With its evocative jazz score and striking, stylized black-and-white cinematography by Nicolas Hayer (Le Corbeau, Orpheus, Le Doulos) that beautifully captures the gritty streets at night, Two Men in Manhattan (Deux hommes dans Manhattan 1959) is director Melville's homage to the cigarette-smoking-in-filled bars, world-weary-gangsters-and-detectives-in-trenchcoats-and-fedoras world of American noir. It displays Melville’s typical panache, minimalist style, and use of real locations—here from nightlife exteriors ranging from Greenwich Village to Times Square—that was a major influence on the French New Wave.

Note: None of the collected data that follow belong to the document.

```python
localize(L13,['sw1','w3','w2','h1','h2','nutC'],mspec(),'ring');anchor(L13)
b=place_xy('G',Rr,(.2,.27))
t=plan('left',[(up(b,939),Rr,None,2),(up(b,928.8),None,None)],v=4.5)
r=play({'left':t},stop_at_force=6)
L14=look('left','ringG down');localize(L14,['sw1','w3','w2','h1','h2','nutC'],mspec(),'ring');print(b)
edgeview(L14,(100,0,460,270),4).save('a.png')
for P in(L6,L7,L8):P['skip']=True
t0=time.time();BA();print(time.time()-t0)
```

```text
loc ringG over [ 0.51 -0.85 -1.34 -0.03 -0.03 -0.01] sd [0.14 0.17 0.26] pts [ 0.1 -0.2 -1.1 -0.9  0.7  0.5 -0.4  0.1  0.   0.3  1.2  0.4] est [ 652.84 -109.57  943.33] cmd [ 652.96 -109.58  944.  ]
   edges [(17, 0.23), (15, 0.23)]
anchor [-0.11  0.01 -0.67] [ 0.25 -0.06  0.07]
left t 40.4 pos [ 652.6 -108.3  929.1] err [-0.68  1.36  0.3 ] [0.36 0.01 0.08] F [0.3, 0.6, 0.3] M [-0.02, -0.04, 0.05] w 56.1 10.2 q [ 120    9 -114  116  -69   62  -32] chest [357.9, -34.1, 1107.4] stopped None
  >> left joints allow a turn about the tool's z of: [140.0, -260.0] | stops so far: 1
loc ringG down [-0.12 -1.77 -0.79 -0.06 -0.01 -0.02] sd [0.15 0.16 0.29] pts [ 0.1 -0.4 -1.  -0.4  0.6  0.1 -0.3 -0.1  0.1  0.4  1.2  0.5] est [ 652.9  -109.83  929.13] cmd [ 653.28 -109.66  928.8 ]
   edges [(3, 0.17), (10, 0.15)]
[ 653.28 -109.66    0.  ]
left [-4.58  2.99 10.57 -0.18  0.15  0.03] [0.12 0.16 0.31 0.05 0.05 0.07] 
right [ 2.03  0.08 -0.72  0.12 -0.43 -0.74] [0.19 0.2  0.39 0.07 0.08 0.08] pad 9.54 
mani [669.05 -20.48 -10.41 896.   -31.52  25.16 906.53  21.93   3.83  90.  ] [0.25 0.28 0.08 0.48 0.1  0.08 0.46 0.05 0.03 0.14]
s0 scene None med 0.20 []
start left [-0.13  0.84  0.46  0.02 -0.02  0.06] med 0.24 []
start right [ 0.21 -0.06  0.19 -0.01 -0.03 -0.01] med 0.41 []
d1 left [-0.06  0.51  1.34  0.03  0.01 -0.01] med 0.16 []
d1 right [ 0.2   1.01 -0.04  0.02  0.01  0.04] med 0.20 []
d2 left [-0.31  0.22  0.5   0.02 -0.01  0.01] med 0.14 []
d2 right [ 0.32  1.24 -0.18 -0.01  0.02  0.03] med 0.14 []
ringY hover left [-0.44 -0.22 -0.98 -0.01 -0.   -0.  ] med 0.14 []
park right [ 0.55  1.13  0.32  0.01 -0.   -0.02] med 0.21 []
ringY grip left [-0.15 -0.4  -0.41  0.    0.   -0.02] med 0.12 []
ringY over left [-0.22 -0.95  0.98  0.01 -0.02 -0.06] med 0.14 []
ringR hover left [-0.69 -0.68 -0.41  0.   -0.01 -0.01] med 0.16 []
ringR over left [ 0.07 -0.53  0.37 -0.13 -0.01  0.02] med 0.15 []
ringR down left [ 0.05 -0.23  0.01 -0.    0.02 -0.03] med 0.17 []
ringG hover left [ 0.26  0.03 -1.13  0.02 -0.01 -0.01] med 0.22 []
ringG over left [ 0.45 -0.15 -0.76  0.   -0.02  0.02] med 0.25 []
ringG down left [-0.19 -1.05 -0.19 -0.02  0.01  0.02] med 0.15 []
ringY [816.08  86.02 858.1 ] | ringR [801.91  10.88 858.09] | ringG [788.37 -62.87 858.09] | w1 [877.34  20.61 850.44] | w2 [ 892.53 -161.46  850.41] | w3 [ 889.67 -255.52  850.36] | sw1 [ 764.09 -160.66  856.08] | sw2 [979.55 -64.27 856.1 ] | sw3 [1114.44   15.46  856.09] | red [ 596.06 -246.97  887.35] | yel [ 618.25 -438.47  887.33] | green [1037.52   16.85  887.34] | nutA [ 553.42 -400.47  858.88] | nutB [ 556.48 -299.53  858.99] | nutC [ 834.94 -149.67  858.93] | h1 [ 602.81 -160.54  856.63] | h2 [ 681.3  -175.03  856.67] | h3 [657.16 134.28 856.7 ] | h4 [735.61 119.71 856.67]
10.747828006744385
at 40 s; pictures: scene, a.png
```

This film has been fully restored for theatrical release and then remastered for this Blu-ray.
Video: 1.33:1.
Audio: French, LPCM Mono with English subtitles.
Extras: conversation between critics Jonathan Rosenbaum and Ignatiy Vishnevetsky, new essay by Melville scholar Ginette Vincendeau.
Studio: Cohen Film Collection.

The Bling Ring
A group of teenagers, obsessed with high fashion and celebrity, burglarize famous people’s homes in Los Angeles by tracking the whereabouts of them online and then breaking in while they’re away to steal their expensive possessions. The kids don’t do this for monetary gain, so much, but to take control of the designer label clothes and luxury brand goods that belonged to the objects of their fascination. Starting out with a Vanity Fair article by Nancy Jo Sales on actual events—“The Suspects Wore Louboutins”— screenwriter-director-producer Sofia Coppola (Lost in Translation, The Virgin Suicides, Marie Antoinette) satirizes how this behavior reflects the traditional naiveté and ignorance of youth along with unthinking lack of concern for consequence, but exaggerated by the present time’s obsession with the cult of celebrity.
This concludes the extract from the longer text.